Dr. Bidanset's explanation - - based upon a knowledge of the substances involved and a detailed grasp of the laboratory data - - of the process by which the body absorbs the capsules and which specific external effects reflect a particular stage, made his conclusions, to this trier of fact, highly credible (
PJI 1:90). As noted earlier in the chronology of the events of December 21, 1994, I accepted Bidanset's conclusion that the Slo-Bid was ingested three to four hours before Parker began convulsing and vomiting: "[T]he absorption process would have to take place before you could have convulsive activity, and so we're talking about three or four hours after ingestion before you would expect to see these side effects." Slo-Bid, Dr.
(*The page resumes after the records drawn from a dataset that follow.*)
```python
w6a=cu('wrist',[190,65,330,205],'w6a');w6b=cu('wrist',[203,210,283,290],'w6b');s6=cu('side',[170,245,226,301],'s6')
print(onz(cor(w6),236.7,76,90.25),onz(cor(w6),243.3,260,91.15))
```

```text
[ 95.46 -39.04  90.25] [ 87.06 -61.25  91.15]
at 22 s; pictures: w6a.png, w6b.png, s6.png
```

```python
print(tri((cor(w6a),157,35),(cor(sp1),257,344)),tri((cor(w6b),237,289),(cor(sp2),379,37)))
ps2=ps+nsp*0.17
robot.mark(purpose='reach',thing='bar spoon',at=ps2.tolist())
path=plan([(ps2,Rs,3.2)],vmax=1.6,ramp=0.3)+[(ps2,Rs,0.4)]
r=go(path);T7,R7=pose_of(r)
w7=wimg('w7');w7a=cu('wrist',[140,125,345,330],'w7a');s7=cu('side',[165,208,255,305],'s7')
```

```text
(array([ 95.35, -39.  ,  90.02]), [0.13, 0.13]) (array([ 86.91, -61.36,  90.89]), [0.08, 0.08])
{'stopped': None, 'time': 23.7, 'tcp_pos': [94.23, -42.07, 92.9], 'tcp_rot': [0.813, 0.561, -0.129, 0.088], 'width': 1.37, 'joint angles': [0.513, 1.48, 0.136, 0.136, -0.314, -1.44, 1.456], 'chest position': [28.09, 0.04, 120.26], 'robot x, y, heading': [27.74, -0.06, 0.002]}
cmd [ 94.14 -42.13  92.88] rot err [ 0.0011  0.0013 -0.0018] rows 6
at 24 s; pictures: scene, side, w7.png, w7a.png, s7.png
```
Bidanset explained, is absorbed in the small intestine; stomach pumping would not have been able to save Mr. Parker.
At the hospital, charcoal was administered; Dr. Bidanset indicated that the activated charcoal or carbon can reduce the amount of the drug that will actually be absorbed into the blood stream. But Bidanset concluded that in this dosage, in its time-release capsule form,
"although the charcoal may reduce the amount slightly, it is not an effective tool for removing the Theophylline [Slo-Bid]."
***
Curtis Parker's death was tragic. However, the basic principles of negligence law and the evidence presented control, and I therefore conclude that claimant has failed to meet his burden in proving that negligent acts or omissions of the defendant were the proximate cause of Mr. Parker's death; the claim brought on his behalf (claim no. 94817) is
dismissed. All motions that have not previously been ruled upon are hereby denied.
LET JUDGMENT BE ENTERED ACCORDINGLY.


June 29, 2004
New York, New York

HON. ALAN C. MARIN
Judge of the Court of Claims




[1] (Cl exh 10, see 2d page dated October 13, 1993).
[2] The Final Report of the Commission of Correction had the hours of the medical staff at 8 a.m. to 4 p.m. (cl exh 1, p 3, item 7).
[3] According to the Report of Autopsy performed on January 6, 1995, "Cause of Death: I. Bilateral bronchopneumonia due to acute theophylline intoxication. II. Acquired Immunodeficiency infection." (Cl exh 3, p 1).
[4] Dr. Chukiert, whose recollection was uncertain, did not think they self-medicated. Claimant's exhibit 11 covers a transitional supply of medication from the sending facility to a work-release facility.

[5] There was no specific testimony of what the nature of his sentence would be as a consequence of the violation.